The poor quality and aesthetic nuisancse of agricultural by products have attracted attention of many researchers into finding gainful use for the farm waste. Huge amounts of lignocellulosic wastes and residues of agricultural and domestic origin are generated annually (Yilkal, 2015). One such waste accruing from the processing of cassava tuber to fufu is cassava root sievate. Its production is enormous and usually discarded poorly as waste heaps near streams, homes or streets thereby producing a strong offensive smell and aesthetic contaminant. Disposal problem may arise in the future with fufu constituting the major stable food in the rainforest zone and with no industrial use meanwhile. CRS is comprised most part of cellulose, hemicellulose and lignin. Lignin major constituent of ADF is non digestible by goats and resistant to most of the microbial and enzymatic metabolism of the rumen ecosystem. The presence of lignin and its hemicellulose binding matrix increases the unavailability of other energy-containing constituents present in CRS and indeed other agricultural residues for the ruminants (Arora and Sharma, 2009).

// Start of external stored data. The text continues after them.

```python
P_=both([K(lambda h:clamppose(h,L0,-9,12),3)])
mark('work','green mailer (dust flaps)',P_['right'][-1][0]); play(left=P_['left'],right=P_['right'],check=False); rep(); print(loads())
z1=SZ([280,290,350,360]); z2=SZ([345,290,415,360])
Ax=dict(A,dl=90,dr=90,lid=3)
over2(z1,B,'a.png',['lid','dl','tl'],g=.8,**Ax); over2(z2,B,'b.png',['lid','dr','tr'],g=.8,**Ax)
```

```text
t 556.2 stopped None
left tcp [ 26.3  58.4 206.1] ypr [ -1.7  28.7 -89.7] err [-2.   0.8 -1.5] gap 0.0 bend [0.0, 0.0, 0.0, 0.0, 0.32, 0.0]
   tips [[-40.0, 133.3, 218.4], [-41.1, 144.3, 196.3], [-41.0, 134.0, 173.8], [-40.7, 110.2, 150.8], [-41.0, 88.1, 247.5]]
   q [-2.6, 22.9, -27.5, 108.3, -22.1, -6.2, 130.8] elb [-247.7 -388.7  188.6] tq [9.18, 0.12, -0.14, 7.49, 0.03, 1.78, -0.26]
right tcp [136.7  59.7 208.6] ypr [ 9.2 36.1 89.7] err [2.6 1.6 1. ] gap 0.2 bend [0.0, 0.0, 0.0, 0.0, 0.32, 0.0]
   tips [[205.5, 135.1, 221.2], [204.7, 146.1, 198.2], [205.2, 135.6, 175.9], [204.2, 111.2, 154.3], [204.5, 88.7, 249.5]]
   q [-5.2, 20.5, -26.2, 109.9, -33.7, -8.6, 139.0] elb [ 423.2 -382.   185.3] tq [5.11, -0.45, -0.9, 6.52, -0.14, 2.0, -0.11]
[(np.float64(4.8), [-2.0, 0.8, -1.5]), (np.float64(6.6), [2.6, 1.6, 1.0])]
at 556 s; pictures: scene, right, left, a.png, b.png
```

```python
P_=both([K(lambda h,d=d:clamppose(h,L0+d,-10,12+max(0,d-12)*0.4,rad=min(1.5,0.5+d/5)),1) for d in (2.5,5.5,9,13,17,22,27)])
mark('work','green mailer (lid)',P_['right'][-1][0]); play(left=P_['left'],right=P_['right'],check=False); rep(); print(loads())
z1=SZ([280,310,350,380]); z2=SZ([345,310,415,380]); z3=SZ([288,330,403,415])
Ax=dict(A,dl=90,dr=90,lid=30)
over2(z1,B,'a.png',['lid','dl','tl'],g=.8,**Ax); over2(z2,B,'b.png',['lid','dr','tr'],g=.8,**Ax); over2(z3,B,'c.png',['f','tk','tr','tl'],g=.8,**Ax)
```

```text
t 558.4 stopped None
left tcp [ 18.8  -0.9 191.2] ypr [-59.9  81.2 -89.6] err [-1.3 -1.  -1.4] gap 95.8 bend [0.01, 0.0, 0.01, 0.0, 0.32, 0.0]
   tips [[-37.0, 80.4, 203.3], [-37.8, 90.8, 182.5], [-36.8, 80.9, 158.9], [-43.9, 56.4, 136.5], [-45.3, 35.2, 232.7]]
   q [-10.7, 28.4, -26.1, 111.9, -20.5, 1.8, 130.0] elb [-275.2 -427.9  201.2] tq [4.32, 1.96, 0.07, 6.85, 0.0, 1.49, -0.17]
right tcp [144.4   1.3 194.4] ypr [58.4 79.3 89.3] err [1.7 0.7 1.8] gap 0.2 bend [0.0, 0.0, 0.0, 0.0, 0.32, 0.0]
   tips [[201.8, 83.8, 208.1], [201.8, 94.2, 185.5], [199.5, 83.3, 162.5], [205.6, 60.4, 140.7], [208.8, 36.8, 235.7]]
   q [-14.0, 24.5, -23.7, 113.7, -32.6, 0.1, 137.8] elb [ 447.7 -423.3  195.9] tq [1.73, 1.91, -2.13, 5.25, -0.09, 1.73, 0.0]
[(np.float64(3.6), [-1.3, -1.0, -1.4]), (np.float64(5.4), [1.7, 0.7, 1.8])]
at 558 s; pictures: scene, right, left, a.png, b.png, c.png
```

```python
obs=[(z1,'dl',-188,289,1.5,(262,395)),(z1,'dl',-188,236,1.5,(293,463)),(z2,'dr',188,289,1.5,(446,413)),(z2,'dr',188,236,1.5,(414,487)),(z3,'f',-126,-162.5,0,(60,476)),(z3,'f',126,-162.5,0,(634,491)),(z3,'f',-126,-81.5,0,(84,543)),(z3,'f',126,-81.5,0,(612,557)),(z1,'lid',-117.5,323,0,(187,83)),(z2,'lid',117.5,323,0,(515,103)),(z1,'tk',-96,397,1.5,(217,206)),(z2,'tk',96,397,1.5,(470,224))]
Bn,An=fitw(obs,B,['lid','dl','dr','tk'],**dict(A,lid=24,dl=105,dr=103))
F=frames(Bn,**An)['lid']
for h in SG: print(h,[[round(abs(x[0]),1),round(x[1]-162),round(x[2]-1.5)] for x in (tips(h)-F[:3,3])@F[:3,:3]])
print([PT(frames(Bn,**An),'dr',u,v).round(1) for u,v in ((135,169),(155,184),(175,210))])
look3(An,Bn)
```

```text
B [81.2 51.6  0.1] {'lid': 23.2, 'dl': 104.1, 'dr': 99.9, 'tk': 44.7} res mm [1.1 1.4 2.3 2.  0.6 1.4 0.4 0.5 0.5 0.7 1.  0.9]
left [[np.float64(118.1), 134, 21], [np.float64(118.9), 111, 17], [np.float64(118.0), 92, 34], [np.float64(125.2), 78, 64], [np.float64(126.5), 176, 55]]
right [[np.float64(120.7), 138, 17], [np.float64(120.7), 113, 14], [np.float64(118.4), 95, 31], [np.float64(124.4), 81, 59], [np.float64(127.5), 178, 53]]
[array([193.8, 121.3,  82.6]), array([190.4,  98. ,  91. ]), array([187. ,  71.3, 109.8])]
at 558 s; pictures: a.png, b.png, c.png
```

The primary factors that limit the utilization of crop residues are low digestibility, low protein content, high crude fibre and low palatability. Thus, to increase the digestibility, it is important to release the linkage between cellulose, hemicellulose and lignin or to modify the compact nature of these tissues, so that lignified tissue might be separated from non-lignified one. There have been attempts to do that by mechanical, chemical or biological treatments (Shrestha et al., 2004; Mahmood and Rahman, 2008; Abedo et. al. 2009). For various reasons, including environmental considerations, biological rather than chemical approach is the preferred route (Coughlan and Collaço, 1990). In recent years, much interest has been forwarded to develop new bio-techniques for improving the nutritive value of lignocellulosic fibrous using white rot fungi. This however is the major focus of this study.

 

1.4       Justification

White rot fungi are known to degrade lignin to a great extent and at a faster pace when compared to any other group of organisms (de Koker et al., 2000). They are the only fungi that can take the complete lignin mineralization (Moore-Landecker, 1996). These organisms are also capable of delignifying lingocellulosic substrate selectively, modifying or degrading the lignin and transforming the lignocellulose substrate of the decomposition to high quality feed for ruminants (Chaudhary, 1998), or better still utilizing the polysaccharides liberated by hydrolysis and fermentation, in order to produce fuels and other chemicals (Puniya and Singh, 1998). The fungi, whose life depends on lignocellulosic materials, are able to produce laccase, cellulase, xylanase and glucosidase enzymes to degrade lignocellulosic compounds and utilize the releasing sugars (Taniguchi et al., 2005). Hence, by improving the nutritional value of CRS and feeding them to WAD goats, it will enhance their productivity, and make animal protein available and affordable.